The effect was immediate and measurable. “Before the chiller, we used to collect only in the morning,” she says, “and it was less than 600 litres per day.” After the chiller returned to operation, the cooperative began collecting milk both in the morning and afternoon, and daily collection rose to around 1,500 litres per day, while improved cooling helped protect quality and reduce losses. 

That change also reduced milk waste, especially during fasting seasons when farmers often struggle to sell their milk. “Before, when people came to us, we used to return the milk,” Berehane admits. “If someone brought 10 litres, we might take only 5 and return the rest.” At times, the cooperative returned 150 to 200 litres because they feared they would not find a buyer.

With stronger quality control and more reliable storage, that pattern began to shift.

Training farmers on milk handling, and celebrating World Milk Day for the first time

The partnership also strengthened farmers’ awareness of milk quality. Berehane points to training that helped members understand milk quality standards, including the risks of diluting milk with water and basic handling principles that protect safety and quality.

“For farmers, we gave two rounds of training sessions,” she explains. The training focused on maintaining quality at the household level and ensuring farmers understand what affects quality and testing outcomes.

Milk suppliers line up at the Andenet (Cheki Andinet) Dairy Cooperative in Debre Birhan, waiting to deliver fresh milk for testing, chilling, and sale.

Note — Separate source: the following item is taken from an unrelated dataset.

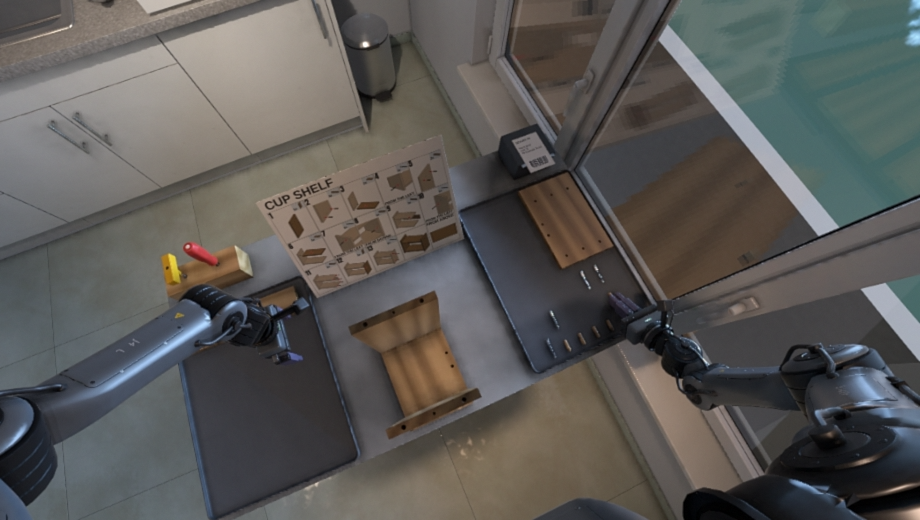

Milk suppliers line up at the Andenet (Cheki Andinet) Dairy Cooperative in Debre Birhan, waiting to deliver fresh milk for testing, chilling, and sale. Photo: Liban Hailu/Oxfam

This matters because when Garden Dairy grows responsibly, the cooperative and its members gain more stable demand, clearer quality expectations, and stronger technical capacity, helping farmers supply milk with confidence and helping the cooperative reduce losses and improve collection systems.

Challenges that still hold the cooperative back

Despite the progress, challenges remain. Berehane points first to payment delays, which affect the cooperative’s ability to pay members quickly. “If we pay members fast,” she says, “We will get more people joining us.” When payments are delayed, farmers turn to other coping mechanisms, including selling processed products informally.

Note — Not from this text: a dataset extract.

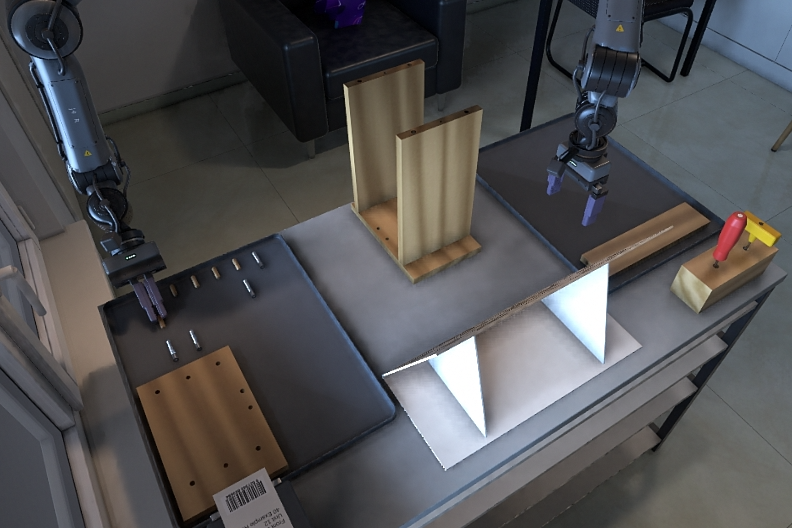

She also highlights seasonal patterns: during Kiremt (June to September), milk supply rises sharply. “During the rainy season,” she explains, “we get the most milk. The biggest we got is 3,325 litres in a day.”

To protect quality and reduce disputes, Berehane says the cooperative needs modern testing tools. Their current lactose testing device works, but it is outdated. “If we had an updated Lactoscan,” she explains, “we wouldn’t have to fight with our members. The technology would show whether the milk meets quality standards.”

She also points to high transport costs as a continuing burden.

“Together we can hold even a lion.”

Even with these challenges, Berhane’s pride is clear, not only in what the cooperative produces but also in what it represents for women’s leadership and local economic growth.

Before she took on this role, Berehane spent most of her days at home, carrying the responsibilities that rarely get recognised or paid. Today, she manages the cooperative’s daily operations, leading staff, overseeing milk collection and contracts, and helping steer the cooperative’s growth. 

“I’m happy I work here,” she says. “I’m not just staying at home. I come to work, and I go home knowing I’ve contributed.”

And when she speaks to other cooperatives starting out, she returns to the message of unity:

“A single strand breaks easily,” she says, “but when we weave our efforts together, we can hold even a lion.”

Her hope is simple and forward-looking: “I want the cooperative to expand more, with quality and quantity, to reach more people abundantly,” she says, “and to reach processing and beyond.”